La maladie de Huntington est un hassle cérébral progressif et agressivement débilitant qui provoque des mouvements incontrôlés, des problèmes psychologiques et une perte de cognition. Elle est causée par une mutation dans le gène qui code la protéine huntingtine, l’amenant à construire une queue anormalement longue de l’acide aminé glutamine. Cette queue empêche la huntingtine de se plier correctement et, par conséquent, elle s’agrège à l’intérieur des neurones du cerveau et les tue éventuellement.

La maladie de Huntington affecte des centaines de milliers de personnes dans le monde et, en tant que maladie « autosomique dominante », une personne n’a besoin que d’une copie du gène mutant de la huntingtine pour développer la maladie. Les scientifiques du milieu universitaire et de l’industrie explorent différentes approches pour lutter contre la maladie. La stratégie la in addition populaire consiste à abaisser les niveaux de huntingtine ou à inhiber son agrégation – ou une combinaison des deux. Pour ce faire, il faut soit « faire taire » le gène de la huntingtine, soit activer les mécanismes cellulaires qui favorisent la dégradation de la protéine elle-même.

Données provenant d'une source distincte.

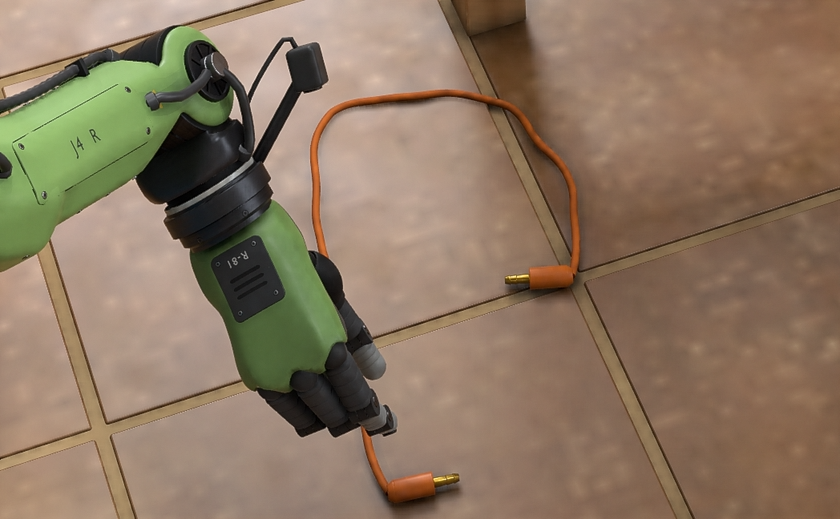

Désormais, les scientifiques du laboratoire du professeur Hilal Lashuel de l’EPFL ont identifié une nouvelle enzyme qui fait les deux. L’enzyme, appelée « TBK1 », joue un rôle central dans la régulation de la dégradation et de la clairance de la protéine huntingtine et introduit des modifications chimiques qui bloquent son agrégation. « Nous pensons que cela représente une cible practical pour le développement d’un traitement attainable de la maladie de Huntington », déclare Lashuel.

L’enzyme TBK1 est une « kinase ». Dans la cellule, les kinases sont des enzymes qui ajoutent des groupes phosphate à diverses biomolécules comme les protéines ou l’ADN. Dans le monde de la cellule, les groupes phosphate sont des vecteurs d’énergie, donc l’ajout d’un « active » essentiellement la molécule réceptrice.

Des études antérieures ont montré que l’ajout artificiel de groupes phosphate à la huntingtine peut l’empêcher de s’agréger et de provoquer la maladie de Huntington. « Cependant, pour explorer le potentiel thérapeutique de la phosphorylation, nous devions identifier les kinases naturelles qui font le travail à l’intérieur de la cellule », explique Lashuel. « Après avoir examiné des centaines de kinases, nous étions ravis d’identifier TBK1, automobile il a fait le travail avec une spécificité et une efficacité élevées. »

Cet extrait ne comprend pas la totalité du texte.